At any given time, the soil under Texans’ feet is active with an abundance of ground-dwelling critters, from venomous snakes and plump prairie dogs to redheaded centipedes, surly badgers, snapping turtles, and horror-movie worms that secrete neurotoxins and split into two when chopped. Investigate that weird hole in your backyard at your own peril. Scientists are learning more about the critters below us all the time, and they’ve just uncovered a new one: Andrena androfovea, a reclusive, solitary ground-nesting bee with a blue-tinged body and no fangs or claws or even a stinger, thank heavens. So far, this harmless hoverer has been found only in Texas and Oklahoma, according to a recent study in the journal Ecology and Evolution, which describes a new species and subgenus.

The bee was first spotted in 1987 by Jack Neff, an entomologist who directs the Central Texas Melittological Institute in Austin and is known as the Texas Bee Guru. Neff saw Andrena androfovea that year as he was cruising the roadsides near the U.S.-Mexico border, between Del Rio and Laredo, looking for bees to capture and study.
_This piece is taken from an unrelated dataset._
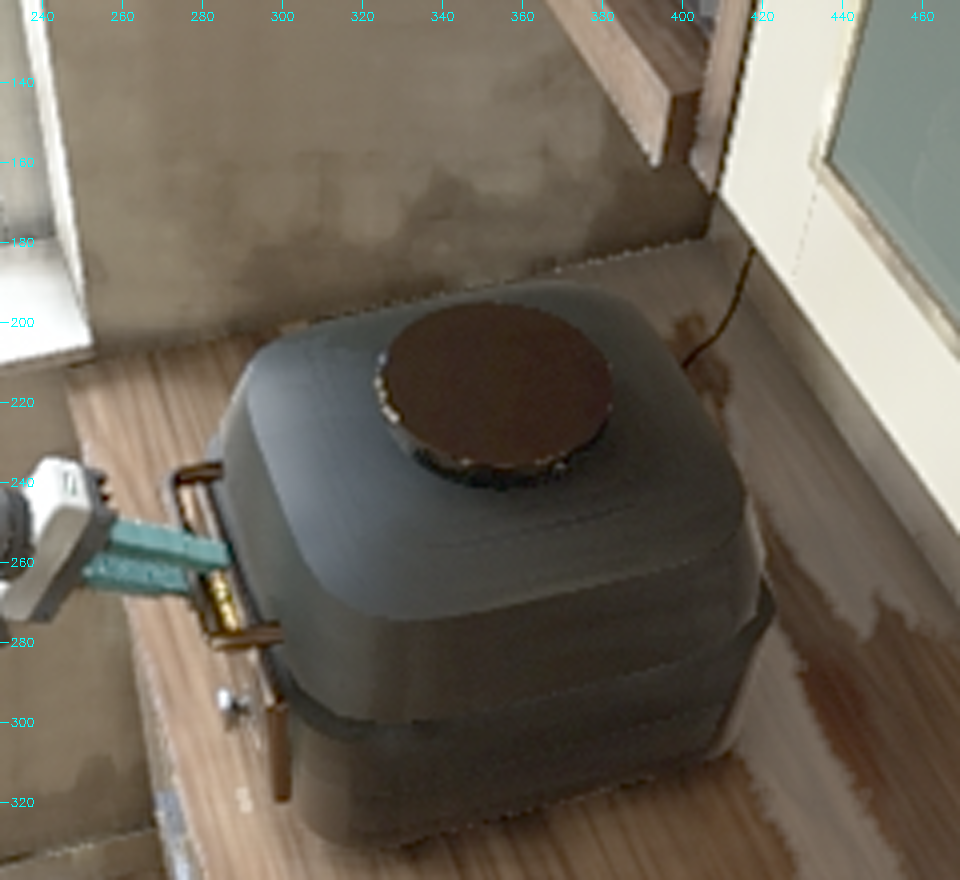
He watched the shimmering blue insect collecting pollen from the flowers of the Quincula lobata, or purple ground-cherry plant, scraping the pollen onto its abdomen and legs before flying away. It was a strange sight, as ground-cherries are in the plant family Solanaceae—including potatoes, tomatoes, eggplant, and nightshade—which Andrena bees typically shun. But this one seemed to love the stuff, as well as another Solanaceae, the curiously named hairy five eyes or false nightshade. Neff caught the odd insect with a handheld net and brought it back to his home in Austin’s Northwest Hills neighborhood. 

In the years that followed, Neff found several more of the mysterious metallic-blue bees along stretches of borderland roadway. But the insect’s identity evaded him until he put a specimen under the microscope. Between the bee’s eyes, Neff noted a telltale hairy facial depression called a fovea that is common to bees of genus Andrena, a large and varied group of insects called mining bees because they excavate nests in the ground. Still, that didn’t narrow the field much: There are four hundred members of Andrena in North America alone, and some 1,700 worldwide. Neff was sure he’d found a new species, but the insect’s foraging behavior made it difficult to classify. “This one really didn’t place well anywhere,” he says. “It’s the only Andrena in North America to regularly visit a member of the [Solanaceae] family.” 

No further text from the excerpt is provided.